Well, thanks for a wonderful post. I can see my mom and I having a similar conversation. She is well, but she is 74, and I know I won't have the rest of my days with her.

Blessings to you both. Now I'm going to go put on my mascara again.

Kelly said...

I'm so glad you were able to have that conversation. So touching!!!

I was 11 when my dad died, 17 when my mother died. I can understand Cara's concerns.

Be confident, live for today and trust God!

Mikey said...

Tough conversation to have. I remember ours, same kind of thing. You can't stop your life because of what might happen. Just remember to tell the ones you love that you love them, all the time.
We're looking at the end for my grandma. She's in the hospital with the stroke, still bleeding on the brain. They also found a mass of breast cancer in her remaining breast.

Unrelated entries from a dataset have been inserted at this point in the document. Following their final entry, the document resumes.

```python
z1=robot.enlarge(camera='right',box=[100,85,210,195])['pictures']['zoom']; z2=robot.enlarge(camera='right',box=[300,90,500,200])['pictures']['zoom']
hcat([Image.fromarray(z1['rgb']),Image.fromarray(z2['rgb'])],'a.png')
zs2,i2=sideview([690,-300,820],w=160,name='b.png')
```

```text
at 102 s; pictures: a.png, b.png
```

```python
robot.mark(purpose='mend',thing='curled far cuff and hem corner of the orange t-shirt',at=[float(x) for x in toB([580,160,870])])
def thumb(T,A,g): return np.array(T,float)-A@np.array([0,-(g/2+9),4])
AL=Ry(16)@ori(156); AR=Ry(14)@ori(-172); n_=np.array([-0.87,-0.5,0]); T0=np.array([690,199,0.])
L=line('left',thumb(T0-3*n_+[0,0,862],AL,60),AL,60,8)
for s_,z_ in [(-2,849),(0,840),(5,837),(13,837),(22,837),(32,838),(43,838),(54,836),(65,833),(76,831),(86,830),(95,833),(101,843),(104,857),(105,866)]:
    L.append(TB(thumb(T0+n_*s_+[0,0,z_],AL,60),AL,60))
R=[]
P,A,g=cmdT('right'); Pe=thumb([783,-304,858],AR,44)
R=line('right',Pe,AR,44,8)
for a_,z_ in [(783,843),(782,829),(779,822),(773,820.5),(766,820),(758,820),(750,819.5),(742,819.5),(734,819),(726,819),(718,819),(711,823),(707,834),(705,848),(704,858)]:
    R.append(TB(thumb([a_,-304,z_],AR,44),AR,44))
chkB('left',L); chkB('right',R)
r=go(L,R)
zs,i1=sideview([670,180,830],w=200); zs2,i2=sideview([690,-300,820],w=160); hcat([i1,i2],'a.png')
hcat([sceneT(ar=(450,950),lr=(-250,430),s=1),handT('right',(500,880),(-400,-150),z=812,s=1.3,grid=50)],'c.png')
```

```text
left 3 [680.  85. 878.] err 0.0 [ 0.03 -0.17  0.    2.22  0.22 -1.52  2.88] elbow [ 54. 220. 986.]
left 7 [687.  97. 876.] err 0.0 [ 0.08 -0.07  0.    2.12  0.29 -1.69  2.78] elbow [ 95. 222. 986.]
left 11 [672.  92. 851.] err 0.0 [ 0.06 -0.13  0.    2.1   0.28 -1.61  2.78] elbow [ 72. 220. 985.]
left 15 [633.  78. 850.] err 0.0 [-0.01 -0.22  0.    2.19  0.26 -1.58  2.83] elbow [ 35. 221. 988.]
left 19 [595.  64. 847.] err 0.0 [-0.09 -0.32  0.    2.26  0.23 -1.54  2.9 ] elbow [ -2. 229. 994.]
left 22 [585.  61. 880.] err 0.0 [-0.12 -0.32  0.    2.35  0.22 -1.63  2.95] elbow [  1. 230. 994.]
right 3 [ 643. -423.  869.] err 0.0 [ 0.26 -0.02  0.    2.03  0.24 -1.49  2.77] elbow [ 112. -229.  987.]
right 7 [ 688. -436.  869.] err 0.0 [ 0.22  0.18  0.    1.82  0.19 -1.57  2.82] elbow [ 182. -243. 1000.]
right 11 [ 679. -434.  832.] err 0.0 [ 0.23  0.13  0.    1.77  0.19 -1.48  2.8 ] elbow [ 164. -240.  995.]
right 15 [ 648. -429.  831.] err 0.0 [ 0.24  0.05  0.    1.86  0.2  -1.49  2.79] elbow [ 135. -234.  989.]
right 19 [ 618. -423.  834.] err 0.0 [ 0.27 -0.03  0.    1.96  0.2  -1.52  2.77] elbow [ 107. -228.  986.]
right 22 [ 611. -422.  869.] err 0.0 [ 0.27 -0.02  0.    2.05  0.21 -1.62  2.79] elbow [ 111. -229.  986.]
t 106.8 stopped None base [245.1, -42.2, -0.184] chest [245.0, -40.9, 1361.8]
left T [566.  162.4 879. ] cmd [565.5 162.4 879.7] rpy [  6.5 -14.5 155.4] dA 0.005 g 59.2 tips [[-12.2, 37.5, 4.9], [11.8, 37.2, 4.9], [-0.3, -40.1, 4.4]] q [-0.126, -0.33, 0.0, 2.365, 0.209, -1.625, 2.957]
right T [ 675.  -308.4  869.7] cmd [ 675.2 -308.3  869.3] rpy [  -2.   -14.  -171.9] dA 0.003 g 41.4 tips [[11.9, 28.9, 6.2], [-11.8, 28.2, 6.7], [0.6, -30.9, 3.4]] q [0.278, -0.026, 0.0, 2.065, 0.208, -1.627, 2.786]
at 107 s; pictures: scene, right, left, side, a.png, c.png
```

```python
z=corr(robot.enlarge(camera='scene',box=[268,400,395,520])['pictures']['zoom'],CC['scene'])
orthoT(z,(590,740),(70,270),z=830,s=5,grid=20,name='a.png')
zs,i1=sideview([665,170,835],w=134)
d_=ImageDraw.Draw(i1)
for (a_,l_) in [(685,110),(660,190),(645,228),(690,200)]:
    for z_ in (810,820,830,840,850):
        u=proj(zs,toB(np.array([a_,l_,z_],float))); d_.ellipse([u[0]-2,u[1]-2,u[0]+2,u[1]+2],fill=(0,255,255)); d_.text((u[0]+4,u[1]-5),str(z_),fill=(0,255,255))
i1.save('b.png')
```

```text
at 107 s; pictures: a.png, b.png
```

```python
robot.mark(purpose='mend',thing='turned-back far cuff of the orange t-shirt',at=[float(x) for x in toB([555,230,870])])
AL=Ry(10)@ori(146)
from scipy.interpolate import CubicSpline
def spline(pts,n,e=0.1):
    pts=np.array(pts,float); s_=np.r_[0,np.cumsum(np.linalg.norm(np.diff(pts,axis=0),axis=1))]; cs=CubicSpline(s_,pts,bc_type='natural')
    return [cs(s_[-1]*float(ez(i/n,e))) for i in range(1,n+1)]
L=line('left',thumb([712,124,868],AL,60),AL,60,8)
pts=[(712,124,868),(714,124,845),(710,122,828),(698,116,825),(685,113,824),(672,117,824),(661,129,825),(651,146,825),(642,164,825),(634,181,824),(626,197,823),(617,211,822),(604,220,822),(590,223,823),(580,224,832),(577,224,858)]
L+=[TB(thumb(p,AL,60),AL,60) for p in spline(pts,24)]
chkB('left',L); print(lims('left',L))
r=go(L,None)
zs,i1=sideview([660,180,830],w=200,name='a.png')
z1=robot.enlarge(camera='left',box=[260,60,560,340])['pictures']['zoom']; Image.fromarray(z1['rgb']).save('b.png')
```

At her age (90) they are opting not to treat it. She is bedridden at this point and we just have to see where it goes. But we are prepared, family came in from NV and CA today. Tough times, but family comes together and we have each other.
Cara is a smart capable girl. YOU have many years left and lots to do still. There's a horse out here with your name on it...hint hint

Roxanne said...

What a beautiful post. I remember my mother having the same conversation with me 5 years ago and now I need to have it with my daughter. Thank you for sharing.

Lavinia said...

Pass the kleenex!

Scotty said...

Way to go, Debby - a difficult moment handled well.

jeanie said...

Oh Deb - oh Cara - lots of hugs.

Lesley said...

Difficult conversation handled beautifully. There are no guarantees in this life. You have to just live life to it's fullest while we are on this wild ride. Tell your loved ones how much you love them now while you still can. Deb, you know Mom, and she's been beating this now for 25+ years. If she can do it, I know that WE can do it also!! I have an extra reason to beat this (on top of beating it for my kids' sakes), that reason is my Mom. She's already had to bury both of my brothers... one as just a baby, the other in a horrific trucking accident... so I am determined not to make her have to bury her last child. Life is definitely unfair at times, but we have to learn to roll with the punches and get in a couple good swings if given the opportunity. You are doing great with this fight and are beating it, and I know you'll continute to beat it.... as will I.... Just keep your fists up and ready to swing!! :) *Hugs* Deb
~Lesley~

A Novel Woman said...

Such a good mom. Such a good daughter. These are the moments we string together like pearls, and wear proudly and with love, over our hearts.